Они атаковали не только масштабом, но и красками. Первенствовал среди них невероятный в своей аляповатости и нарушающий любые разумные пропорции Университет на Воробьевых Горах (это старое название; «Ленинские Горы» не выходят у меня из-под пера, ведь это место, освященное литературой, овеянное традицией, ставшее московской исторической реликвией. Топонимических абсурдов в переименованиях там полно, но это почему-то раздражает сверх всякой меры – представьте себе, что у нас в Варшаве вместо Замковой появилась площадь Берута…). Он вознесся выше остальных и был, пожалуй, наиболее абсурден в расположении массивов, глыб и плоскостей, да к тому же и самым крикливым: он вопил пестрыми цветами, бодал небо шпилями и звездами. При виде его мне подумалось, что он мог бы быть детской игрушкой каких-нибудь впавших в младенчество маразматиков-титанов; если это сравнение покажется вам нарочитым – что делать, но таковы мои ощущения. Однако прежде всего мое внимание привлекло здание Министерства Иностранных Дел на Смоленской площади, которое в свою очередь вызвало ассоциации с фонтаном подкрашенной воды, застывшей на лету и оставшейся в состоянии призрачной невесомости.
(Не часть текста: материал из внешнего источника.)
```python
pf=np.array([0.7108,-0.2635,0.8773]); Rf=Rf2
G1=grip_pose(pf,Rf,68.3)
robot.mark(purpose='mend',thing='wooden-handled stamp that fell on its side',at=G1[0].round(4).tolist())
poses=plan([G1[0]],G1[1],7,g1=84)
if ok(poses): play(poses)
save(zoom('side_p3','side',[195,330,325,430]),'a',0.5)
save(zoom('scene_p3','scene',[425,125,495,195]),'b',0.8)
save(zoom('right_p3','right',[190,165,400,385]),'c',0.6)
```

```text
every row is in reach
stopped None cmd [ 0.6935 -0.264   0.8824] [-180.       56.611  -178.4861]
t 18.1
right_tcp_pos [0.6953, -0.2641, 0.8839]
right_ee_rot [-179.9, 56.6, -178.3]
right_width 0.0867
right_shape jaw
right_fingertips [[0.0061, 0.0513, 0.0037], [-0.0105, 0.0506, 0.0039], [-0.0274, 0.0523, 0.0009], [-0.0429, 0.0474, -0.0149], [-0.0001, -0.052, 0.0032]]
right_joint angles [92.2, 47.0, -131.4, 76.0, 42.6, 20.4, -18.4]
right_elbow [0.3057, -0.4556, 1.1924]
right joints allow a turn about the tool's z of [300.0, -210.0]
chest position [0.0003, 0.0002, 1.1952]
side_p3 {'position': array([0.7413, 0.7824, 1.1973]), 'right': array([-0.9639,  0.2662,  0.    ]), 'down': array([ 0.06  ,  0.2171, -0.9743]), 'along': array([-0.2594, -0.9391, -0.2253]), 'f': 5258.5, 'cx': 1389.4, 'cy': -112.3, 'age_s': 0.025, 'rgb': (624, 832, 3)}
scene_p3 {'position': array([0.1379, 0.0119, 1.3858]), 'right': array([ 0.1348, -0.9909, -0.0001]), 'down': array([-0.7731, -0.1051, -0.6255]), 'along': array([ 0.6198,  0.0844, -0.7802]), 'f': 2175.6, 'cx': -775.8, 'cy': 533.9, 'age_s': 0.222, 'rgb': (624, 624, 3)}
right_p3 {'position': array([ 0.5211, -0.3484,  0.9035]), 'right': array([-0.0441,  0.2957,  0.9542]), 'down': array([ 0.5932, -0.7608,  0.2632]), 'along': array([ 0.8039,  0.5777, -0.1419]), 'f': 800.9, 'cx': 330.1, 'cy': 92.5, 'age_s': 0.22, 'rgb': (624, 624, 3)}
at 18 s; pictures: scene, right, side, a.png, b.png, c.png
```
Это сооружение уже не кричало, а пугало: его беспорядочно нагроможденные друг на друга и изломанные плоскости как бы скрывали окна, делая здание слепым, циклопически грозным, похожим на мрачную цитадель – и соответствие этого дома реализуемой в нем заграничной политике было по-своему гармоничным. В сравнении с московскими «высотками» варшавский Дворец Культуры и Науки представлялся мне воплощением архитектурного аскетизма и лаконизма, почти конструктивистским по стилю.